An Overly Simplistic Conflict-of-Laws Analysis

The Regional Court derived the applicability of Swiss law from Article 4(1) of the Rome II Regulation. The court concluded that the place where the damage occurred, which is decisive under this rule, was Switzerland because the purchasers had paid for the cars from Swiss bank accounts.

The Regional Court seems to refer in this respect to the CJEU judgment in Kolassa, which – in the context of international jurisdiction – had considered the place where a bank account is managed as relevant for the localisation of financial loss. However, this judgment concerned the specific situation of prospectus liability, not the sale of cars. It cannot be considered as establishing a general rule, as the CJEU has clarified in its later judgment in Universal Music.
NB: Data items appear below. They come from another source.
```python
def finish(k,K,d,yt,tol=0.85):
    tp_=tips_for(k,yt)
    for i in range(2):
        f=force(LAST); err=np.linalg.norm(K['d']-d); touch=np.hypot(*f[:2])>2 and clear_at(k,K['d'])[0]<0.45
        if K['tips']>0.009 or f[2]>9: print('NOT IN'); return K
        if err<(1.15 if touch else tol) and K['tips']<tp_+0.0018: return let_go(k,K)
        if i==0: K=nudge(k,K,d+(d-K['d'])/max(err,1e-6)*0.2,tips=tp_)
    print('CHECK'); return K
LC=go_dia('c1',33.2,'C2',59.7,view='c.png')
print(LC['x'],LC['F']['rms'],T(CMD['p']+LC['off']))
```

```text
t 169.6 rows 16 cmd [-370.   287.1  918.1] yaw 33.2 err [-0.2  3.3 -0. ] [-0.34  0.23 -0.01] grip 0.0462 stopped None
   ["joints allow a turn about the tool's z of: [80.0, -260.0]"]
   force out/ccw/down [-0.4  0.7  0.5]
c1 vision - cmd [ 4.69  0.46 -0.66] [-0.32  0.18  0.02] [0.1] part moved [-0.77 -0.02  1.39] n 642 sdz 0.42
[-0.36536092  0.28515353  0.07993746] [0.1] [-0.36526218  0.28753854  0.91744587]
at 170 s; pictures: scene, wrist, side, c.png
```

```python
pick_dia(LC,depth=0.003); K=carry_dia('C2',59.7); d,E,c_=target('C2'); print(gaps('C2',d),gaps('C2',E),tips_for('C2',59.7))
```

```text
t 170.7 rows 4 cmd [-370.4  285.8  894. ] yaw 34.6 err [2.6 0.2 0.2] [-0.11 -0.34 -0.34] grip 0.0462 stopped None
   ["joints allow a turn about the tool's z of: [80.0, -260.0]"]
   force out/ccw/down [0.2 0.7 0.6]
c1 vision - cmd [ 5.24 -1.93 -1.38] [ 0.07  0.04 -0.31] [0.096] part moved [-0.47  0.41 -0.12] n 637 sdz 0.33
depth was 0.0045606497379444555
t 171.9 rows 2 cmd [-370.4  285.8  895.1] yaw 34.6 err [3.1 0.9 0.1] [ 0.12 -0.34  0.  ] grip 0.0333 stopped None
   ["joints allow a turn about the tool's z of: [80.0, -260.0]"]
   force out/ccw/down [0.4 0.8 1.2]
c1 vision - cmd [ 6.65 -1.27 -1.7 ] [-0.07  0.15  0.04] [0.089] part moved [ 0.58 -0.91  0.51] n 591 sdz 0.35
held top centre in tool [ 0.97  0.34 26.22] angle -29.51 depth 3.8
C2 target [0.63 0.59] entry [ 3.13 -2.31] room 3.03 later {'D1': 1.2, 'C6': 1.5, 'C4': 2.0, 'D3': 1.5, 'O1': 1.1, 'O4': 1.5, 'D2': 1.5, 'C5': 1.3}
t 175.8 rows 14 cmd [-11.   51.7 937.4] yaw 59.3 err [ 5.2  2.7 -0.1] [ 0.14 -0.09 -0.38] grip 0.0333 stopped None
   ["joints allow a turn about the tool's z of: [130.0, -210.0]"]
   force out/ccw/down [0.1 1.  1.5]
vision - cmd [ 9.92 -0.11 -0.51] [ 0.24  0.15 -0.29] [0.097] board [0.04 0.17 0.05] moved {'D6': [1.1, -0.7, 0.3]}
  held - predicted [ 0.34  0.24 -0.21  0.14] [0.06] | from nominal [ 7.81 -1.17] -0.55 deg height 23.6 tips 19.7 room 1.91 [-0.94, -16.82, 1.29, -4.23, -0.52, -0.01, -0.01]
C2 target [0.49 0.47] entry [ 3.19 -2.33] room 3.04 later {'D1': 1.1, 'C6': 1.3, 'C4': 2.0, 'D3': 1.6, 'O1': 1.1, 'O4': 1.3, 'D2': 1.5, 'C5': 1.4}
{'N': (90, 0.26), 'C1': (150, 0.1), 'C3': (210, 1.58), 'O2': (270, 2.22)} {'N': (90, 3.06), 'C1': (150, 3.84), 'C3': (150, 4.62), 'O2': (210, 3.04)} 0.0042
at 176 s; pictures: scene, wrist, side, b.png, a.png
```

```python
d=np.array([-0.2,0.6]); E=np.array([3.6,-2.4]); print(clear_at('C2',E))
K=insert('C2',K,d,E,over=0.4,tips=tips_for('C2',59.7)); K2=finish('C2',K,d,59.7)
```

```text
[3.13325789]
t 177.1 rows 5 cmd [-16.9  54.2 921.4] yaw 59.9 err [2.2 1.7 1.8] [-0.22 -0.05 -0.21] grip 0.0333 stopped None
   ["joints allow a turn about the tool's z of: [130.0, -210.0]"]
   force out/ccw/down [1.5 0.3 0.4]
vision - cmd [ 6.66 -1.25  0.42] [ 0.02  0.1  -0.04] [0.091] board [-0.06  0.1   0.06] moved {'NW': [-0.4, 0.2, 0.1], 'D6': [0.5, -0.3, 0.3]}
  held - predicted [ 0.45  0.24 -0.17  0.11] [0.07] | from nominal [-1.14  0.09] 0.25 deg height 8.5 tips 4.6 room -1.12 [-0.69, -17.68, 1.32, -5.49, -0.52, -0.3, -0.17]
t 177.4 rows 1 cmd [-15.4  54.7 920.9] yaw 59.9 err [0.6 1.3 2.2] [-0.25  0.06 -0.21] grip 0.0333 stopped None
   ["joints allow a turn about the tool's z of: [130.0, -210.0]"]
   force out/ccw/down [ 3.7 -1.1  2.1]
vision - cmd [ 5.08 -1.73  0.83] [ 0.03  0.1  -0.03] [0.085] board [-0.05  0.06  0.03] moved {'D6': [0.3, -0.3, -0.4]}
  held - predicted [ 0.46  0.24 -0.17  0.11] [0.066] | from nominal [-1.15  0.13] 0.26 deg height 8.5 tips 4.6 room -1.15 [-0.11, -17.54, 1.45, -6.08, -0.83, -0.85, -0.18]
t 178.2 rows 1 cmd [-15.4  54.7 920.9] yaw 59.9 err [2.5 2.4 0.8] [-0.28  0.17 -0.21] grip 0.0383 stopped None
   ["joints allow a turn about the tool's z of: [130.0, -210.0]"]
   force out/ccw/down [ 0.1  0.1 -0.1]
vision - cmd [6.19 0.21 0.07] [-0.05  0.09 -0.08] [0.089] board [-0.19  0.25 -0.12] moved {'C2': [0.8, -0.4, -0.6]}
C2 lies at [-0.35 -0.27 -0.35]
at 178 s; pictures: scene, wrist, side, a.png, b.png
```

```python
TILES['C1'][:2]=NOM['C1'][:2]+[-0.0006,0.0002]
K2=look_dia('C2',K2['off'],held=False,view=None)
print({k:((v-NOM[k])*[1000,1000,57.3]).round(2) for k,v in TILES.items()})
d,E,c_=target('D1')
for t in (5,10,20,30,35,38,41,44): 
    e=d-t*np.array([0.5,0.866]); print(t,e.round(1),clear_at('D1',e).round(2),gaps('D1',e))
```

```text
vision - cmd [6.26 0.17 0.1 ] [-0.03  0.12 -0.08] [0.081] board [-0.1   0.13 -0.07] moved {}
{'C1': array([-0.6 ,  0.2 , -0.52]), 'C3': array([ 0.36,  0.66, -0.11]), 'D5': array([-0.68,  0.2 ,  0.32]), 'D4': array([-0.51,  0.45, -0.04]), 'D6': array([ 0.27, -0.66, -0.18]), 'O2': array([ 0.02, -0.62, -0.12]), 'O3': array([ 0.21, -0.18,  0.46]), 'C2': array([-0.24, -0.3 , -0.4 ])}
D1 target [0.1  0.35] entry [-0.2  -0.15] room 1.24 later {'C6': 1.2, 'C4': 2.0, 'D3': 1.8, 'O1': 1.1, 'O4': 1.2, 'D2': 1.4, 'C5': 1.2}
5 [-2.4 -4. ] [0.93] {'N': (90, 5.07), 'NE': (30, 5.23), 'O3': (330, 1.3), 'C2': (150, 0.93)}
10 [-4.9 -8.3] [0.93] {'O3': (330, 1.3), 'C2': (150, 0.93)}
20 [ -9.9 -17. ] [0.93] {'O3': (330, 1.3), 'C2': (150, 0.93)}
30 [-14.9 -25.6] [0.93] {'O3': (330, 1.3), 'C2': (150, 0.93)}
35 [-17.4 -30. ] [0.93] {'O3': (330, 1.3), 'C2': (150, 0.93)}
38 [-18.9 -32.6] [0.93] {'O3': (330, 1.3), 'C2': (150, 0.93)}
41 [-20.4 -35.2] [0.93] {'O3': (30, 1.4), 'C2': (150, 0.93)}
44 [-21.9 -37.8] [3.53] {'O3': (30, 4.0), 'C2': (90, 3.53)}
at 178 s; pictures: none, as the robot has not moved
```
The localisation of loss in the ‘Dieselgate’ cases is much more difficult and intricate, as the Advocate General has pointed out in its conclusions in Case C-343/19. The fact that the cars have been paid from Swiss bank accounts alone will not suffice to establish the applicability of Swiss law. Other circumstances will have to be considered, such as the place of domicile of the purchasers, or the place where they use their cars (see the comment on the AG’s conclusions here).

An Undue Restriction of Access to Justice 

More problematic still is that the Regional Court Braunschweig denied the debt collection company standing to sue VW in Germany on the grounds that it lacks sufficient knowledge of Swiss law. This argument relies on a very restrictive interpretation of German law, which requires debt collection companies to have only general legal expertise; not specific expertise in foreign law. Moreover, the ruling ignores the fact that debt collection companies may instruct experts on Swiss law to advise on certain points of the legal case. Indeed, the court will probably have to do the same were it to try the case, because it also lacks the necessary knowledge of Swiss law (see sec. 293 of the German Code of Civil Procedure).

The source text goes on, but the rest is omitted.